The second thing is that I’ve given myself a break on the renovation. It’s the one, big project I have where progress is kind of out of my control. I’m really not able to visit the property except when my son is off with other family, which is just very rare this year. So, I’m focusing on the things I can do: namely, my consulting business, my creative work, and my Spanish.
It can be really satisfying to find clarity on these kinds of things. And now, onward:
Will 2024 be terrible?
I read a piece the other day, The world should fear 2024.
“Escalation lurks on every battlefield,” according to Aris Roussinos:
When asked in 2020 to envisage the world after Covid, Michel Houellebecq proclaimed, accurately enough, that “it will be the same, just a bit worse.” It does not take a soothsayer to foresee that the same will hold true for this coming year.
Maybe so, and it’s a prediction that has lots of company.
Just today I listened to Niall Ferguson give some pretty dire predictions on Bari Weiss’ Honestly podcast. He thinks China is going to blockade Taiwan like this month, and we are going to find ourselves in a Cuban Missile Crisis-style standoff, with the U.S. playing the role of the USSR trying to run the blockade.
Meanwhile, I know a lot of people are quite distraught about the Israeli war on Gaza, where more than 24,000 people have been killed. It’s almost enough to overshadow the war in Ukraine, where 500,000 have been killed or wounded, and where it now seems Russia might be winning.
Then there’s the impending electoral disaster in the United States, where it’s not hyperbole to say the future of the Republic is at stake, and also election after election country after country with right-wing, nihilistic populists on the rise.
And finally, last year broke all heat records—it’s obvious the world will smash through the 1.5 degrees target that the United Nations set in 2018 as a line we shall not cross in the fight against global warming.
I’m cognizant of all these things.
What the trends say
And yet—I remain an optimist.
And not just about this coming year, but about the future in general.
That might seem naive, or odd, but all you have to do is look at some history. For starters, look at this chart:
You might want to click on it to get the zoomed-in version.
What this chart shows is pretty astonishing—it shows that per capita global deaths from armed conflict have remained pretty stable over the last 600+ years. In fact, since 1600 they’ve waxed and waned with something like regularity.
There was a spike around World War I and World War II, but on a per capita basis even the two world wars were no worse than the 30 Years’ War in terms of overall death.

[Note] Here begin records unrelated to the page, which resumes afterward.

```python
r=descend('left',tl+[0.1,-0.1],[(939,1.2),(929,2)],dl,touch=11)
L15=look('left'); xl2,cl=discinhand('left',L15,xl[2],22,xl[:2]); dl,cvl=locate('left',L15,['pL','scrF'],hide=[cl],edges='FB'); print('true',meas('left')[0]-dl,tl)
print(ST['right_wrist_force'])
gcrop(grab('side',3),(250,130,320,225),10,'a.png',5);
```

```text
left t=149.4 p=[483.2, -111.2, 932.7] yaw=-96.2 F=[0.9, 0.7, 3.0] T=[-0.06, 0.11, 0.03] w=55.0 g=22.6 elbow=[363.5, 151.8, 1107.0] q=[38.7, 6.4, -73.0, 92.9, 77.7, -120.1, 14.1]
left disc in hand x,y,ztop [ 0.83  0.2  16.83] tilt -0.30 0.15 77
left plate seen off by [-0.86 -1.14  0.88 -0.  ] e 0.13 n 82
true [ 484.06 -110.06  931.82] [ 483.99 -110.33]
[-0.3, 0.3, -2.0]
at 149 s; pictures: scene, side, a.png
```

Then, since the end of World War II, we’ve been on a clear downward trend, until very recently when we see a slight uptick in civilian casualties from conflict, although as you can see the level is still far below the historic per capita death rates.
If you are right now wondering “but wait, how can this be?—the world seems worse than ever, and almost everyone I know agrees!” may I humbly suggest that you haven’t quite grasped (or properly distanced yourself from) the psychological effects of the Internet and the global, 24-hour news cycle.

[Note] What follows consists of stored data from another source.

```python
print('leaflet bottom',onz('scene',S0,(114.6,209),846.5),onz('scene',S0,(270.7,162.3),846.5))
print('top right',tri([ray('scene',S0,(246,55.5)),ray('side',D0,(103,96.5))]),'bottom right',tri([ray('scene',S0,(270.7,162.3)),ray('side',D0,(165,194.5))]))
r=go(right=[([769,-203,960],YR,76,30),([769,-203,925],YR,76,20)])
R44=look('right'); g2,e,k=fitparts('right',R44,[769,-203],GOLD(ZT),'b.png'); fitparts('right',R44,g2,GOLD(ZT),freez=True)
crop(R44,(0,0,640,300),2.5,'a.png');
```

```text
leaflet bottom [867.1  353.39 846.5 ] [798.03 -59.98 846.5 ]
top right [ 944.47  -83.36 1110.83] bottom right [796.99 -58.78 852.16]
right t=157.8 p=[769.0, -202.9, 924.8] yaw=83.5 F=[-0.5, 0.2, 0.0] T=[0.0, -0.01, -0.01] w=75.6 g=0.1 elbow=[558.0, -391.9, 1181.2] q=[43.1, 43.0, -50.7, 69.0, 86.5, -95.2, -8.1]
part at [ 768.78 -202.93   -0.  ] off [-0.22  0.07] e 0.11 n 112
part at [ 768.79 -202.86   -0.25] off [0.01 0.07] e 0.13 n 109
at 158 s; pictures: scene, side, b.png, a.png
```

We live in a world in which every worst thing that happens on any given day is captured, reported on, broadcast, and published to EVERYONE.

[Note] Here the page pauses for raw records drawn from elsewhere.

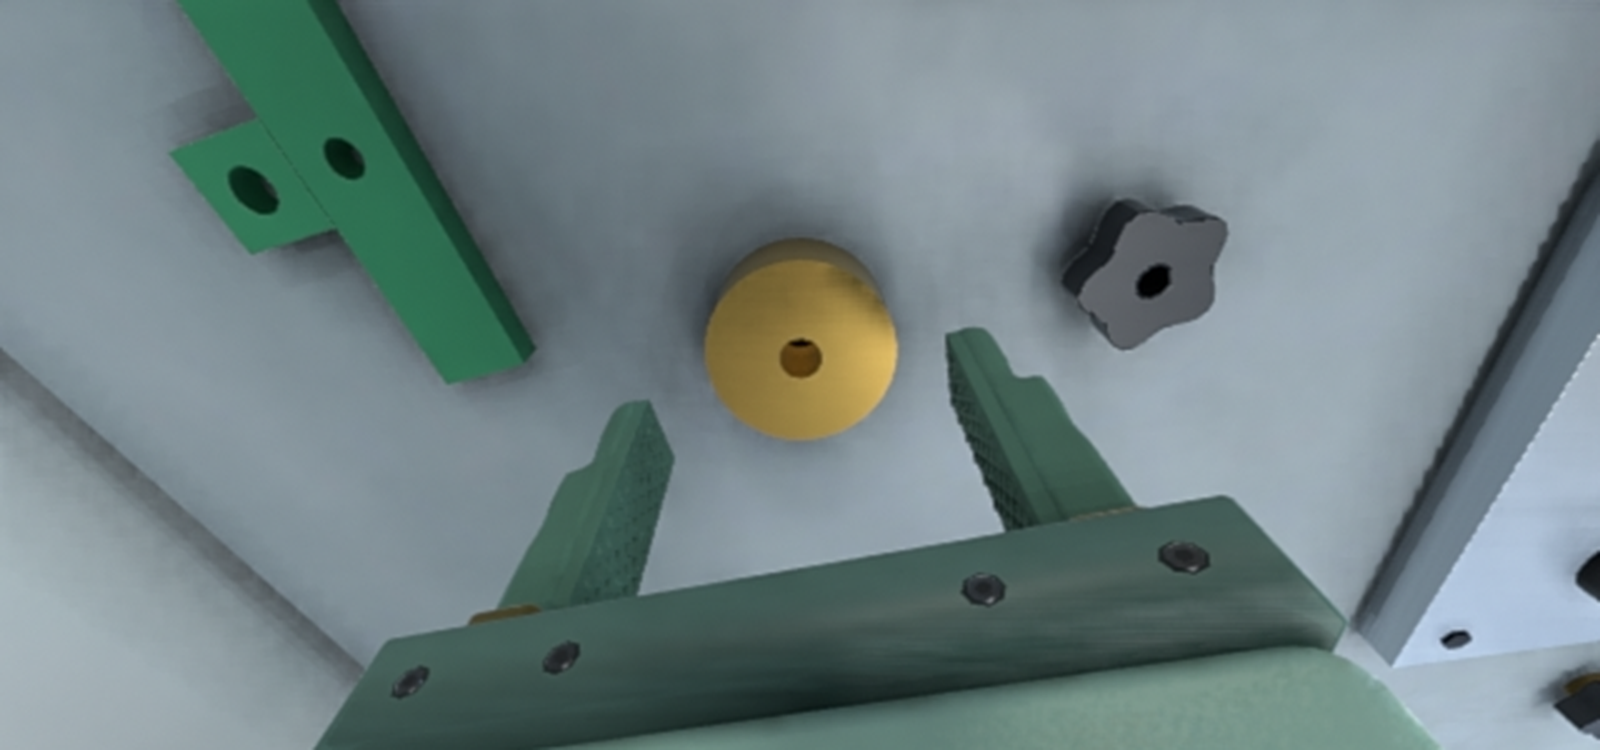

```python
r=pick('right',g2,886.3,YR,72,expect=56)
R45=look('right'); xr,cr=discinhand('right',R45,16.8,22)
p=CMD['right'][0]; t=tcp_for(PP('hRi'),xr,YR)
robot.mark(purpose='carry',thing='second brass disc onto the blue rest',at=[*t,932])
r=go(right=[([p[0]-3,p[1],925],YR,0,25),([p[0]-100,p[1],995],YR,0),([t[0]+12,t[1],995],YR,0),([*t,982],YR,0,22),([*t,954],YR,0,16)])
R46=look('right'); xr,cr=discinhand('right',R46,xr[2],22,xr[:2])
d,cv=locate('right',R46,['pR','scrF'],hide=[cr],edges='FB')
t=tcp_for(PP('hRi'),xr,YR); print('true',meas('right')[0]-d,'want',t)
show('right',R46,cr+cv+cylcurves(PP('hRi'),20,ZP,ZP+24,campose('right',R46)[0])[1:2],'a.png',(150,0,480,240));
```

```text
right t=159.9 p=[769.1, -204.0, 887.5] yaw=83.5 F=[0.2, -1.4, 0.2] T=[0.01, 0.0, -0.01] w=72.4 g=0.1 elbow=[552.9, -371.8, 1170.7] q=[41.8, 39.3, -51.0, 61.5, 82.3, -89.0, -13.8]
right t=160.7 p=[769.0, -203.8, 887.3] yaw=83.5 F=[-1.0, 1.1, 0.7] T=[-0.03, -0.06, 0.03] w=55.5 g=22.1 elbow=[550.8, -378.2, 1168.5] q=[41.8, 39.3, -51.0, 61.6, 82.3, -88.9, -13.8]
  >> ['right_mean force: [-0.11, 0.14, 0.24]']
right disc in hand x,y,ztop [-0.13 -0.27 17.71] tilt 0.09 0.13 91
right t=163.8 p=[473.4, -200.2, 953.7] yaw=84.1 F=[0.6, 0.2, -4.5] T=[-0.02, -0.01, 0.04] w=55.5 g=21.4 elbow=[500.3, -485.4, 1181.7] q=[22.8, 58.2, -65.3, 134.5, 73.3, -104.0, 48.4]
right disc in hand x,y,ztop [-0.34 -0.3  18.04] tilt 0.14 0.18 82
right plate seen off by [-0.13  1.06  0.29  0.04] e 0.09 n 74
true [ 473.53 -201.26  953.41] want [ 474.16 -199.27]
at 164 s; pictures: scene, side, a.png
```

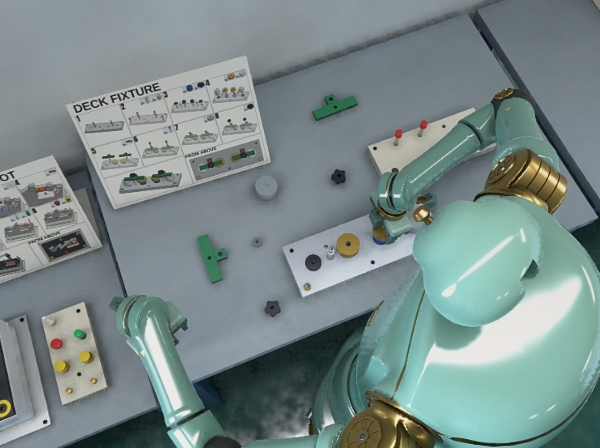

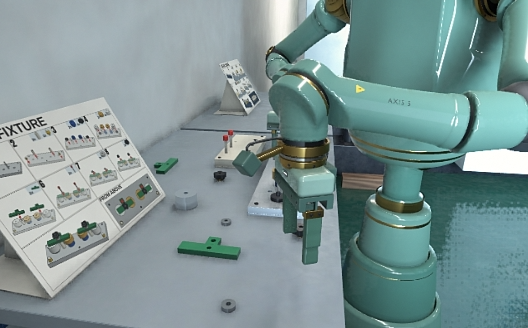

Actually: it’s the worst things in the world cross-referenced with the things most likely to make us outraged or upset.
The result is that everyone is frazzled. And often unable to recognize the good.
What is the good?
Progress in one generation
Just before Christmas, I was in Spanish class. We were learning the subjunctive—a special verb conjugation for our hopes, dreams, and wishes for the future. Most of the time if you are saying what you wish for, hope for, or expect to happen, you need to conjugate the verb in the subjunctive.
Thus, we were talking about how we hope the world will be in the future.
Oh man, was there a lot of pessimism in that room.
But I just couldn’t bring myself to join them in their professions of how bad everything was.
Today, I’m going to be the optimist in the room, I said in Spanish. That seemed to defuse some tension. Since I was a kid, there are more than a billion fewer people in poverty than there are today.
I repeated for emphasis: A BILLION. (except in Spanish you say a thousand million).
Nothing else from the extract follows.